There needs to be a good solution for the 33% of households that don't have access to EV charging as part of their home. Until it becomes really plentiful, part of the solution may involve fast charging that only the 33% can use or that favors the 33%; people who can charge overnight at home should charge overnight at home.

https://www.energy.gov/eere/vehicles/articles/fotw-1268-dece...

2 comments

Fast chargers colocated at grocery stores people shop at at least weekly are a solution, Tesla did this (Meijer partnership), as did Electrify America. Walmart is rolling out charging at most of their US stores. Home charging is a solution, but so is workplace level 2 charging.

Can you charge at home? Do so. Can you charge at work? Do so. Can you charge at a grocery store or other location your task will take longer than the charging? Do so. This works for most Americans, while charging infrastructure continues to be rapidly deployed. The gaps will be filled, how fast is a function of will and investment.

US Gains 11,300 Ultra-Fast Chargers in Bet to Lure More EV Drivers - https://news.ycombinator.com/item?id=46815932 - January 2026 (11 comments)

https://hn.algolia.com/?q=walmart+ev

https://supercharge.info/map

https://www.plugshare.com/

Chargers at grocery stores and other places of public accommodation that have lots of parking and customers who stay a while are good options. I don't know how many are enough; even fast chargers take orders of magnitude longer to use than a gas pump.
I don't think 2x slower is plural "orders of magnitude" no matter how you count it. It's at best a single power of two.
Filling the gas tank of of a sedan takes like 2 minutes, doing the equivalent charging is going to take a lot more than 4 minutes.
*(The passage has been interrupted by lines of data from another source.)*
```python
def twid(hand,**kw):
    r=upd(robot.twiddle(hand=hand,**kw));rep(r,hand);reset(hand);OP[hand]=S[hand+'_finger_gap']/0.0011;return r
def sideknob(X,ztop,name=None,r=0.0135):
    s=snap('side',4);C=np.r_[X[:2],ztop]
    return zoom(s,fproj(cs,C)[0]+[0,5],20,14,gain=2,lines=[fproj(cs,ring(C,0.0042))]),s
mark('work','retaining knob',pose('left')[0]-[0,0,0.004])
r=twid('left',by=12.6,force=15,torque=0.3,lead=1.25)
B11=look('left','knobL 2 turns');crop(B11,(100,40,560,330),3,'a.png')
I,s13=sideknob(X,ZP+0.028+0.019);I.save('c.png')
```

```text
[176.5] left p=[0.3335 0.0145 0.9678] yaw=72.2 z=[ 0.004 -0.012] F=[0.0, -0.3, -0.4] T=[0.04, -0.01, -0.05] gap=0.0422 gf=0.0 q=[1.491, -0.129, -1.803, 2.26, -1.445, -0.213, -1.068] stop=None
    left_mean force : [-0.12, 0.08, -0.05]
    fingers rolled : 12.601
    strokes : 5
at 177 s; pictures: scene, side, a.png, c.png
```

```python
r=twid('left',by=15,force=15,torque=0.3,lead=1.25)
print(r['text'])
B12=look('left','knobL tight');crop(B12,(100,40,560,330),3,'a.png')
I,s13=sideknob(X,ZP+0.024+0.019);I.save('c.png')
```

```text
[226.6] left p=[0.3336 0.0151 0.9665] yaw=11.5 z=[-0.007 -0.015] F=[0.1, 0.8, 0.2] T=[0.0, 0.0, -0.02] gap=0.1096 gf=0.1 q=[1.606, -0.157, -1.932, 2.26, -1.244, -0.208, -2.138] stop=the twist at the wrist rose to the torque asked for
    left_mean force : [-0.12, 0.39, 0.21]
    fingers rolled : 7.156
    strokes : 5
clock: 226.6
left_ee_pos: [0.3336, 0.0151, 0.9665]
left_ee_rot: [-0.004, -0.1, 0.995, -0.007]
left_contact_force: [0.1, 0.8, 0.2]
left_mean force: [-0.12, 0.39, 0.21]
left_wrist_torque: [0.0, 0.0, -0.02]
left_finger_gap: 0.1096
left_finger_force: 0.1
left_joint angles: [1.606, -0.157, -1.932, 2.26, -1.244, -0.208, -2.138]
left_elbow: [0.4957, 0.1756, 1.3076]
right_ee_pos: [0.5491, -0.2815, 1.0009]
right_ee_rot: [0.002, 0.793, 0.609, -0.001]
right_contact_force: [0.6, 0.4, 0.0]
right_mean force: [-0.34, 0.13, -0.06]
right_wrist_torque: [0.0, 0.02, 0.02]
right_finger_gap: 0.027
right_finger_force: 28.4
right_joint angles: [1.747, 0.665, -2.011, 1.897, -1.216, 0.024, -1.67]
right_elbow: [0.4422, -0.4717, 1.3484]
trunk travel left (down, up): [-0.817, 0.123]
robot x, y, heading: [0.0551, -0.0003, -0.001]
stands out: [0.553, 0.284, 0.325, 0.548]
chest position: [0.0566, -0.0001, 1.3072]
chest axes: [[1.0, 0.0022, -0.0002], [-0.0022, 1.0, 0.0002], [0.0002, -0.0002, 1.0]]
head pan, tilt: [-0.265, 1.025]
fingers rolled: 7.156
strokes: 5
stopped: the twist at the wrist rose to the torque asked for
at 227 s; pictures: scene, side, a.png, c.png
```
"Orders" may be an exaggeration but one order of magnitude isn't.

Filling a sedan takes longer than 2 minutes; you just don't notice the time.
If your grocery shopping takes longer than 20 minutes, fast charging will suffice. This is my experience with 250kw fast chargers.
At least in the midwest very few grocery stores have fast charging. Usually the fast chargers are along highways on the outskirts of cities, and even then they’re almost always at gas stations.
> That's not good enough.

Agreed. However, the number of people who live 100+ miles from a fast charger rounds to zero. Something like 85-90% of the US population lives within a metro area, and even in the least "EV friendly" states probably has a fast charger within 10-20 miles at most.

Nope - try again.
I can back up my assertions with data, can you?